= Louis Sass =

American psychologist

Louis A. Sass is a professor of Clinical Psychology at the Graduate School of Applied and Professional Psychology at Rutgers University who specializes in severe psychopathology, philosophy and psychology, and psychology and the arts. Sass has served on the faculty of Rutgers University since 1983 and has been a visiting professor at a wide range of institutions both in the United States and abroad. He has been published widely, and his book Madness and Modernism: Insanity in the Light of Modern Art, Literature, and Thought has been called "a new landmark in the study of the modern era.". The revised edition of Madness and Modernism (Oxford University Press, 2018) won the BMA: British Medical Association's 2018 award for Best Book in Psychiatry.

==Life==
Sass obtained his B.A. at Harvard University in 1970 and his Ph.D. at the University of California, Berkeley, in 1979. He completed his clinical internship in psychiatry at Cornell University Medical Center-New York Hospital, Westchester Division, in 1982. After serving as an assistant professor at the faculty College of the Holy Cross in Worcester, Massachusetts, he joined the faculty of Rutgers University.

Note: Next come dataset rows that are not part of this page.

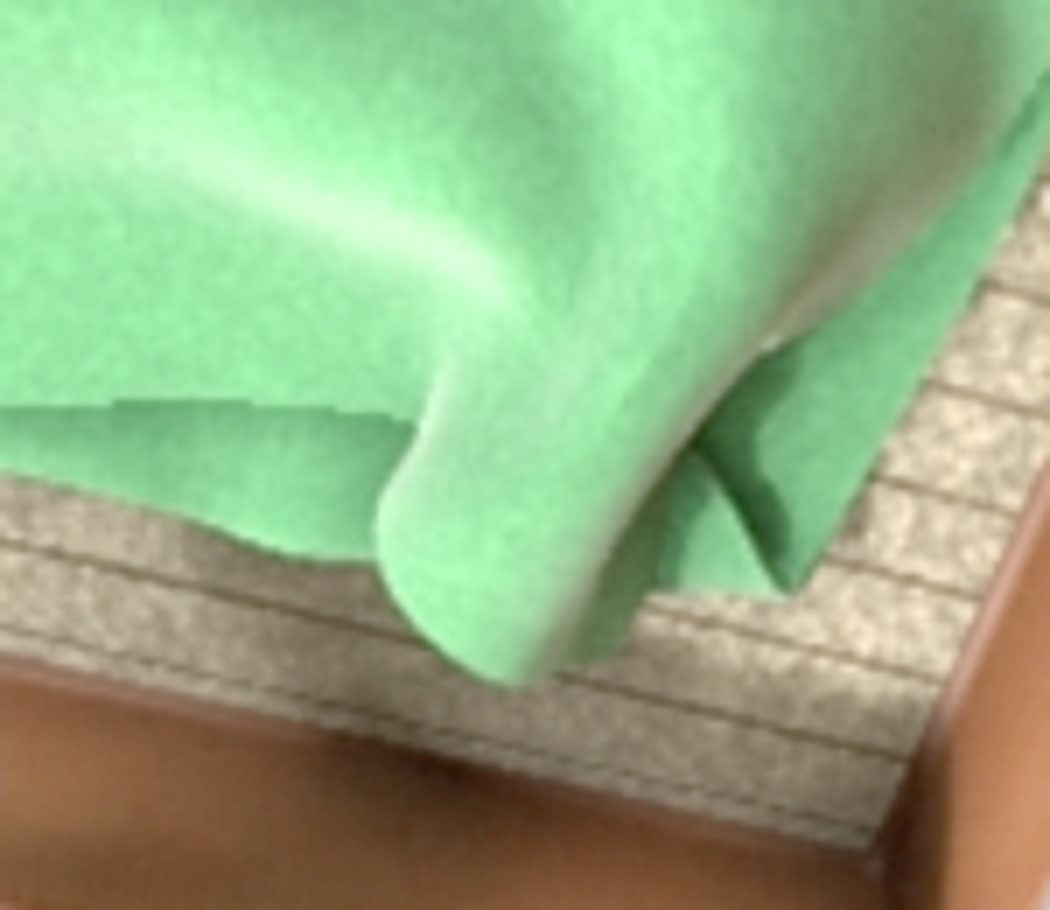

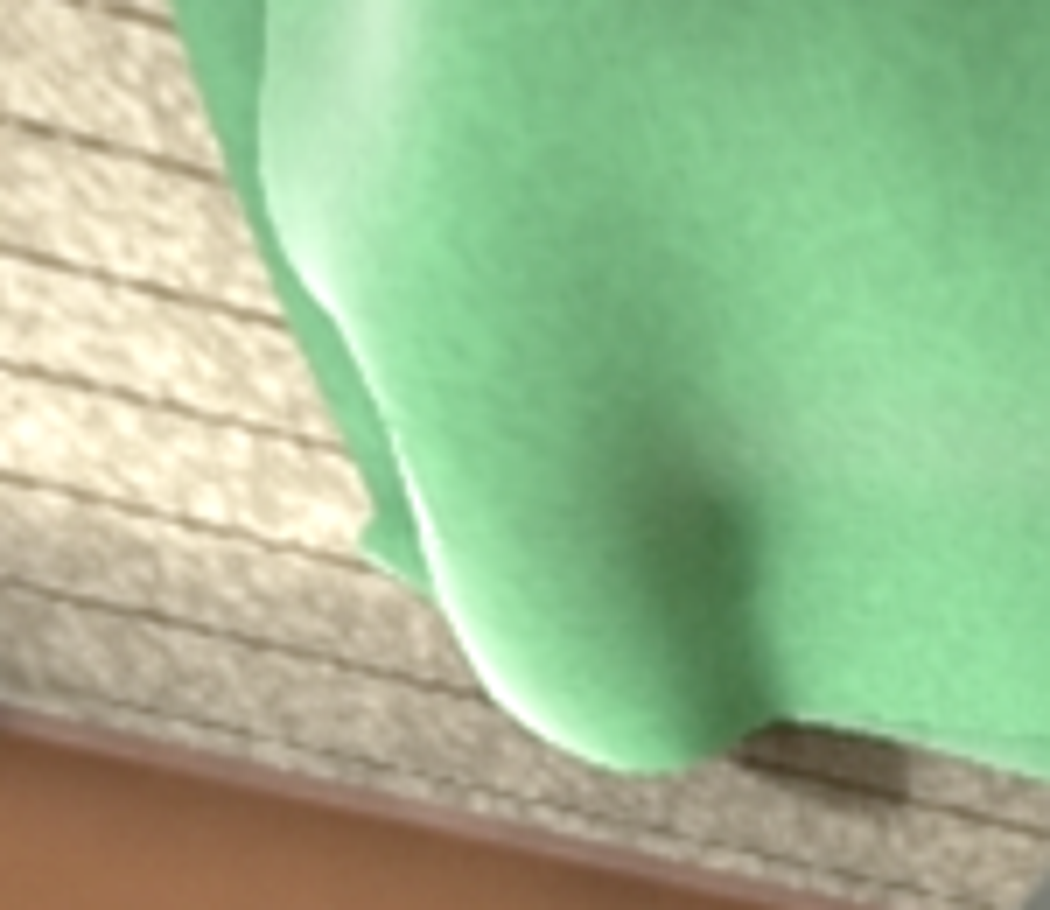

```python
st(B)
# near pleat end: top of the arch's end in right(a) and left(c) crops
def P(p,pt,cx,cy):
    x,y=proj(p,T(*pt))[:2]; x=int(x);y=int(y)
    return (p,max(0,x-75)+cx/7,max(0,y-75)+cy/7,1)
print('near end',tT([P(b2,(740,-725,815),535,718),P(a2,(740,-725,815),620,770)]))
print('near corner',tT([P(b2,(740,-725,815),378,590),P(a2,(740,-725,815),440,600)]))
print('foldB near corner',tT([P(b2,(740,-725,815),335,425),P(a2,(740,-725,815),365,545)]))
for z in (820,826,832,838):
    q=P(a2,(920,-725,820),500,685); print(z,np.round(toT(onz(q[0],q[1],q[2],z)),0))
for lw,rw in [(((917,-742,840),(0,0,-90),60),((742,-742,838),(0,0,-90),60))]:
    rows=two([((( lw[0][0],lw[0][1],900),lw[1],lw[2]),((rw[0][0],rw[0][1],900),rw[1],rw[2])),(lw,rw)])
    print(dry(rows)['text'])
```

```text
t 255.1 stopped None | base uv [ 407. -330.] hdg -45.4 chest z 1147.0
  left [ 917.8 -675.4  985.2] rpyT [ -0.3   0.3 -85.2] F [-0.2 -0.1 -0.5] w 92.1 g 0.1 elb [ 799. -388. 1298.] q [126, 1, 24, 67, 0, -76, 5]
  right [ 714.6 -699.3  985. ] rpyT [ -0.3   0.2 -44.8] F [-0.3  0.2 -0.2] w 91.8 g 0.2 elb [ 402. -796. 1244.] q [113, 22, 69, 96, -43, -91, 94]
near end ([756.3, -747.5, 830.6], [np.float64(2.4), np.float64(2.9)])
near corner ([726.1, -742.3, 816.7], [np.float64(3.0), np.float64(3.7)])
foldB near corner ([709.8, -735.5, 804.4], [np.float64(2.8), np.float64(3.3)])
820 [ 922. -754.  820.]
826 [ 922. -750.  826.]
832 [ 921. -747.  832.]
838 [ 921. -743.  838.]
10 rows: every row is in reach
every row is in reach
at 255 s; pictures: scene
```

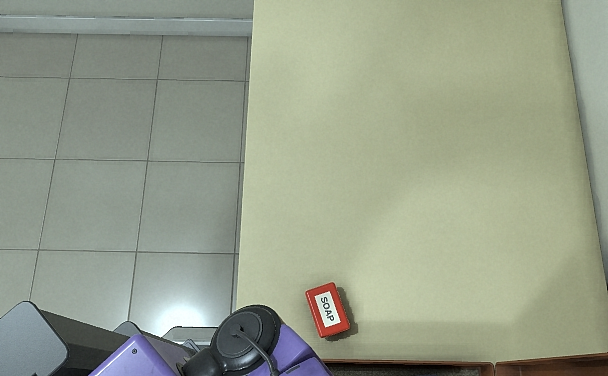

He has been a visiting professor at Leiden University in the Netherlands, the University of Chicago, the University of Michoacan of San Nicolás de Hidalgo in Morelia, Mexico, the Center for Subjectivity Research at the University of Copenhagen, the University of Oviedo in Spain, the Institute for the History and Philosophy of Science and Technology in Paris, universities in Bogota, Colombia, and the University of Durham in England. He has collaborated on research and writing projects with collaborators in Denmark, Spain, England, Mexico, Australia, Italy and the United States and has been a featured lecturer in these countries and elsewhere. He has also featured in a number of films on the subject of Schizophrenia.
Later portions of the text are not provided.